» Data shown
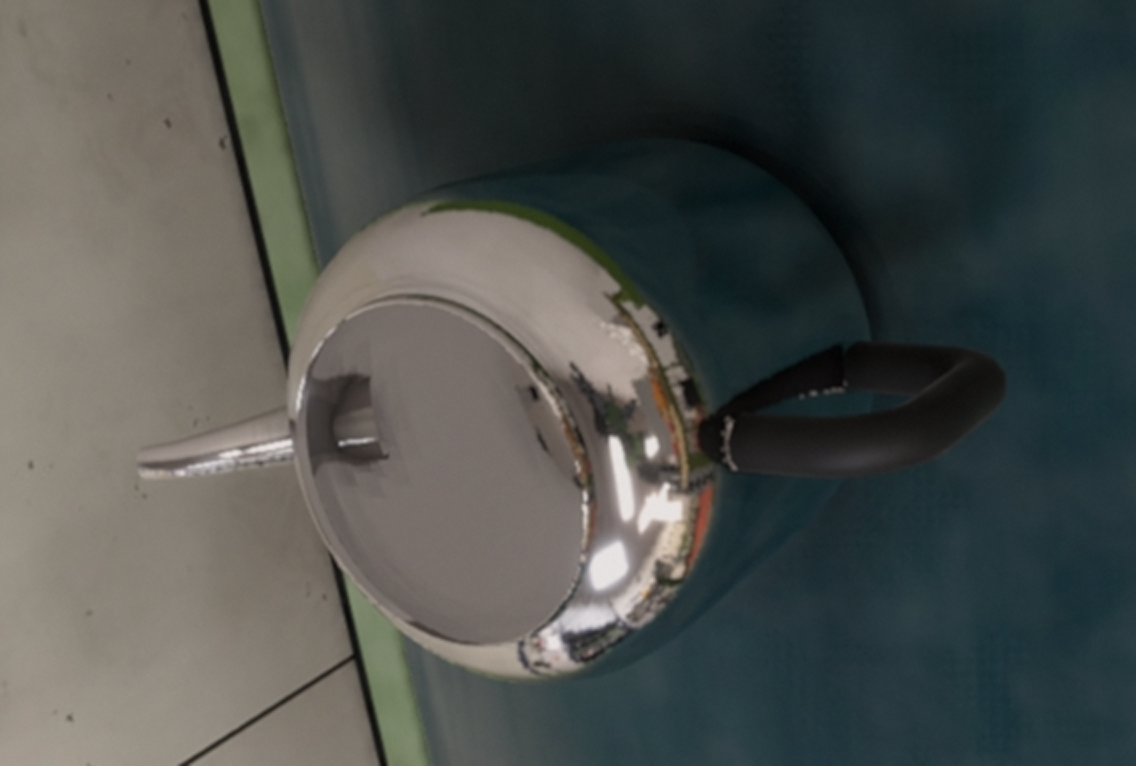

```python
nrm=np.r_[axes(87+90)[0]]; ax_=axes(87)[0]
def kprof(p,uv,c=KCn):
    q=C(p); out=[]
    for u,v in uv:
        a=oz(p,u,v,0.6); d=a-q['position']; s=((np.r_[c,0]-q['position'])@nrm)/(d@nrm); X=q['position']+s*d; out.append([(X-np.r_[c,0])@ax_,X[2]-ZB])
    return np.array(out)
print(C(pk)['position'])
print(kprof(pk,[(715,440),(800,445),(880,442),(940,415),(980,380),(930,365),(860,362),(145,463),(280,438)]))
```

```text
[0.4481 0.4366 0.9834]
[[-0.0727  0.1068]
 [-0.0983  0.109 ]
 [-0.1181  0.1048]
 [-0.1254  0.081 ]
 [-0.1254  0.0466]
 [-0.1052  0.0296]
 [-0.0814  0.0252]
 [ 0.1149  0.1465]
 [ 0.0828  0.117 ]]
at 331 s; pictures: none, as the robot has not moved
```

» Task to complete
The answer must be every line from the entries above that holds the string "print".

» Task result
print(C(pk)['position'])
print(kprof(pk,[(715,440),(800,445),(880,442),(940,415),(980,380),(930,365),(860,362),(145,463),(280,438)]))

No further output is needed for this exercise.